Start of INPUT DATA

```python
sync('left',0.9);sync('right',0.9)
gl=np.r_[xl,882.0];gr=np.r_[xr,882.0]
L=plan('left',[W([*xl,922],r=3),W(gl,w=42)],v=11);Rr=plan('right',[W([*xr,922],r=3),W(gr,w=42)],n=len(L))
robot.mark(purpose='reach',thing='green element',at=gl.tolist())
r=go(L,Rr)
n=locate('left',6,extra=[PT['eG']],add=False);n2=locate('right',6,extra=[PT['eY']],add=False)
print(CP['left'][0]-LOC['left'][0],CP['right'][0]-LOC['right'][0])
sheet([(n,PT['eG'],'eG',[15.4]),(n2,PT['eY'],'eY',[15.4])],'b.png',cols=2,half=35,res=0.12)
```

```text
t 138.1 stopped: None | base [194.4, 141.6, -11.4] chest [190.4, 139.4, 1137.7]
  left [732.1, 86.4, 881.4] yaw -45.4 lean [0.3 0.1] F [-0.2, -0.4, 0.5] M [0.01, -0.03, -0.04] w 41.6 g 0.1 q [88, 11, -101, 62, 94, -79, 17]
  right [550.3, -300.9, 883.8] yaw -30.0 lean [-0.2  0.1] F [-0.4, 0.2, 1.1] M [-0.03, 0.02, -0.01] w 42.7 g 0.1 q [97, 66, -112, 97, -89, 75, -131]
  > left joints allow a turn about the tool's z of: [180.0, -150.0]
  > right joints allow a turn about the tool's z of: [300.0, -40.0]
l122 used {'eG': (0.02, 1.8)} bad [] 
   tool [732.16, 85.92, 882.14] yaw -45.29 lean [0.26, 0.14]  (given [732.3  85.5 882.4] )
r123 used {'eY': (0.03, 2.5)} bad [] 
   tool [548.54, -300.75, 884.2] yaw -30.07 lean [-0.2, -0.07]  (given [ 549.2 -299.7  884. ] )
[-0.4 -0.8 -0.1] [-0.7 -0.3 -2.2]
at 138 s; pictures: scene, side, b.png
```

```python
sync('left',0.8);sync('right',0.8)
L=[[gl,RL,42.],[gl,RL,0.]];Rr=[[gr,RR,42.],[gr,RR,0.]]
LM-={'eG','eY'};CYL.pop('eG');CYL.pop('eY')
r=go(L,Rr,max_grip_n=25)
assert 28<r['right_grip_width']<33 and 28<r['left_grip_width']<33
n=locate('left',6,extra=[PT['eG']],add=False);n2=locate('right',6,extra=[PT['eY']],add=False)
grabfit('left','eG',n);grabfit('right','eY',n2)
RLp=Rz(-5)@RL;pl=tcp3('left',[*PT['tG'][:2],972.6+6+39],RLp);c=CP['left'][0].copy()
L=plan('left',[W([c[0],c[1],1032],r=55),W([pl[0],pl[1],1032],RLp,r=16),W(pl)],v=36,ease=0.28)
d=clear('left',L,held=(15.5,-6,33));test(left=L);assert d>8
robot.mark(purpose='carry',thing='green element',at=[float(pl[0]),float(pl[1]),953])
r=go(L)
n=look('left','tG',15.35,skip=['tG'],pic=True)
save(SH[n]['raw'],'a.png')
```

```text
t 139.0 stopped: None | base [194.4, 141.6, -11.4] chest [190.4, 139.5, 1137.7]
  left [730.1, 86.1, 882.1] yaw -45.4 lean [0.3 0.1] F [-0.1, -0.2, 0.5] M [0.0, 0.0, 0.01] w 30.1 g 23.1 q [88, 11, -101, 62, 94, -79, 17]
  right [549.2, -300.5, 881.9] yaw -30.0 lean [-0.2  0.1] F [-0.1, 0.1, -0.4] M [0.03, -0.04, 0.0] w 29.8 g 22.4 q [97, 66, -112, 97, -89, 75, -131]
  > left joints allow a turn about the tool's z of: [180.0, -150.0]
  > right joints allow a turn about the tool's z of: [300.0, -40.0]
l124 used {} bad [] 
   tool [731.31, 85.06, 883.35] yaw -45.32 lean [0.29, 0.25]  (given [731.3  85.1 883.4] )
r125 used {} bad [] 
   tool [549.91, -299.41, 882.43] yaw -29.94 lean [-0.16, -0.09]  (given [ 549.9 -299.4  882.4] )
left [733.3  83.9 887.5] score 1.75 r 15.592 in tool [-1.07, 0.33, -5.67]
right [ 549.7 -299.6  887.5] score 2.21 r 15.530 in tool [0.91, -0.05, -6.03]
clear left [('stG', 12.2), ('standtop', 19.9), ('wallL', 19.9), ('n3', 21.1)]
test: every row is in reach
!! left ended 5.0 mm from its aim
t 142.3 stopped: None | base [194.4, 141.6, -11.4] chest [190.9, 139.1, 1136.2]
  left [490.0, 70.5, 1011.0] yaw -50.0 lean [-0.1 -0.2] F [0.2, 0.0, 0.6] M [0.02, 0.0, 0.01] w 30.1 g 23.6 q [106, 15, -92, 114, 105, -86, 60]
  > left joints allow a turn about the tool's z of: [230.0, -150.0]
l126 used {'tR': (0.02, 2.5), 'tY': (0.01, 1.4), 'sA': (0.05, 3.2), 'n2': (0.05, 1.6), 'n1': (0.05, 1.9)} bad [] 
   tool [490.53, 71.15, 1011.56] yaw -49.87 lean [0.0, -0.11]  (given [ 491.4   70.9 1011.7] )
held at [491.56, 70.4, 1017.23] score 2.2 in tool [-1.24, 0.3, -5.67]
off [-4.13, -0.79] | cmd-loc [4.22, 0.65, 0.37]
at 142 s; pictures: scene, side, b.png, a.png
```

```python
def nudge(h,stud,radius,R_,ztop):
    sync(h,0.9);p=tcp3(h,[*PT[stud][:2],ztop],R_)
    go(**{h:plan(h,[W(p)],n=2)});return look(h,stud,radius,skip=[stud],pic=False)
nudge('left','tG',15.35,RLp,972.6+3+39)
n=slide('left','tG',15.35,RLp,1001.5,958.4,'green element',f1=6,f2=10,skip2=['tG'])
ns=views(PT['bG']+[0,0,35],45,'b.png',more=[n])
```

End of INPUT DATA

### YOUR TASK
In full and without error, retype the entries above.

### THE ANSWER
```python
sync('left',0.9);sync('right',0.9)
gl=np.r_[xl,882.0];gr=np.r_[xr,882.0]
L=plan('left',[W([*xl,922],r=3),W(gl,w=42)],v=11);Rr=plan('right',[W([*xr,922],r=3),W(gr,w=42)],n=len(L))
robot.mark(purpose='reach',thing='green element',at=gl.tolist())
r=go(L,Rr)
n=locate('left',6,extra=[PT['eG']],add=False);n2=locate('right',6,extra=[PT['eY']],add=False)
print(CP['left'][0]-LOC['left'][0],CP['right'][0]-LOC['right'][0])
sheet([(n,PT['eG'],'eG',[15.4]),(n2,PT['eY'],'eY',[15.4])],'b.png',cols=2,half=35,res=0.12)
```

```text
t 138.1 stopped: None | base [194.4, 141.6, -11.4] chest [190.4, 139.4, 1137.7]
  left [732.1, 86.4, 881.4] yaw -45.4 lean [0.3 0.1] F [-0.2, -0.4, 0.5] M [0.01, -0.03, -0.04] w 41.6 g 0.1 q [88, 11, -101, 62, 94, -79, 17]
  right [550.3, -300.9, 883.8] yaw -30.0 lean [-0.2  0.1] F [-0.4, 0.2, 1.1] M [-0.03, 0.02, -0.01] w 42.7 g 0.1 q [97, 66, -112, 97, -89, 75, -131]
  > left joints allow a turn about the tool's z of: [180.0, -150.0]
  > right joints allow a turn about the tool's z of: [300.0, -40.0]
l122 used {'eG': (0.02, 1.8)} bad [] 
   tool [732.16, 85.92, 882.14] yaw -45.29 lean [0.26, 0.14]  (given [732.3  85.5 882.4] )
r123 used {'eY': (0.03, 2.5)} bad [] 
   tool [548.54, -300.75, 884.2] yaw -30.07 lean [-0.2, -0.07]  (given [ 549.2 -299.7  884. ] )
[-0.4 -0.8 -0.1] [-0.7 -0.3 -2.2]
at 138 s; pictures: scene, side, b.png
```

```python
sync('left',0.8);sync('right',0.8)
L=[[gl,RL,42.],[gl,RL,0.]];Rr=[[gr,RR,42.],[gr,RR,0.]]
LM-={'eG','eY'};CYL.pop('eG');CYL.pop('eY')
r=go(L,Rr,max_grip_n=25)
assert 28<r['right_grip_width']<33 and 28<r['left_grip_width']<33
n=locate('left',6,extra=[PT['eG']],add=False);n2=locate('right',6,extra=[PT['eY']],add=False)
grabfit('left','eG',n);grabfit('right','eY',n2)
RLp=Rz(-5)@RL;pl=tcp3('left',[*PT['tG'][:2],972.6+6+39],RLp);c=CP['left'][0].copy()
L=plan('left',[W([c[0],c[1],1032],r=55),W([pl[0],pl[1],1032],RLp,r=16),W(pl)],v=36,ease=0.28)
d=clear('left',L,held=(15.5,-6,33));test(left=L);assert d>8
robot.mark(purpose='carry',thing='green element',at=[float(pl[0]),float(pl[1]),953])
r=go(L)
n=look('left','tG',15.35,skip=['tG'],pic=True)
save(SH[n]['raw'],'a.png')
```

```text
t 139.0 stopped: None | base [194.4, 141.6, -11.4] chest [190.4, 139.5, 1137.7]
  left [730.1, 86.1, 882.1] yaw -45.4 lean [0.3 0.1] F [-0.1, -0.2, 0.5] M [0.0, 0.0, 0.01] w 30.1 g 23.1 q [88, 11, -101, 62, 94, -79, 17]
  right [549.2, -300.5, 881.9] yaw -30.0 lean [-0.2  0.1] F [-0.1, 0.1, -0.4] M [0.03, -0.04, 0.0] w 29.8 g 22.4 q [97, 66, -112, 97, -89, 75, -131]
  > left joints allow a turn about the tool's z of: [180.0, -150.0]
  > right joints allow a turn about the tool's z of: [300.0, -40.0]
l124 used {} bad [] 
   tool [731.31, 85.06, 883.35] yaw -45.32 lean [0.29, 0.25]  (given [731.3  85.1 883.4] )
r125 used {} bad [] 
   tool [549.91, -299.41, 882.43] yaw -29.94 lean [-0.16, -0.09]  (given [ 549.9 -299.4  882.4] )
left [733.3  83.9 887.5] score 1.75 r 15.592 in tool [-1.07, 0.33, -5.67]
right [ 549.7 -299.6  887.5] score 2.21 r 15.530 in tool [0.91, -0.05, -6.03]
clear left [('stG', 12.2), ('standtop', 19.9), ('wallL', 19.9), ('n3', 21.1)]
test: every row is in reach
!! left ended 5.0 mm from its aim
t 142.3 stopped: None | base [194.4, 141.6, -11.4] chest [190.9, 139.1, 1136.2]
  left [490.0, 70.5, 1011.0] yaw -50.0 lean [-0.1 -0.2] F [0.2, 0.0, 0.6] M [0.02, 0.0, 0.01] w 30.1 g 23.6 q [106, 15, -92, 114, 105, -86, 60]
  > left joints allow a turn about the tool's z of: [230.0, -150.0]
l126 used {'tR': (0.02, 2.5), 'tY': (0.01, 1.4), 'sA': (0.05, 3.2), 'n2': (0.05, 1.6), 'n1': (0.05, 1.9)} bad [] 
   tool [490.53, 71.15, 1011.56] yaw -49.87 lean [0.0, -0.11]  (given [ 491.4   70.9 1011.7] )
held at [491.56, 70.4, 1017.23] score 2.2 in tool [-1.24, 0.3, -5.67]
off [-4.13, -0.79] | cmd-loc [4.22, 0.65, 0.37]
at 142 s; pictures: scene, side, b.png, a.png
```

```python
def nudge(h,stud,radius,R_,ztop):
    sync(h,0.9);p=tcp3(h,[*PT[stud][:2],ztop],R_)
    go(**{h:plan(h,[W(p)],n=2)});return look(h,stud,radius,skip=[stud],pic=False)
nudge('left','tG',15.35,RLp,972.6+3+39)
n=slide('left','tG',15.35,RLp,1001.5,958.4,'green element',f1=6,f2=10,skip2=['tG'])
ns=views(PT['bG']+[0,0,35],45,'b.png',more=[n])
```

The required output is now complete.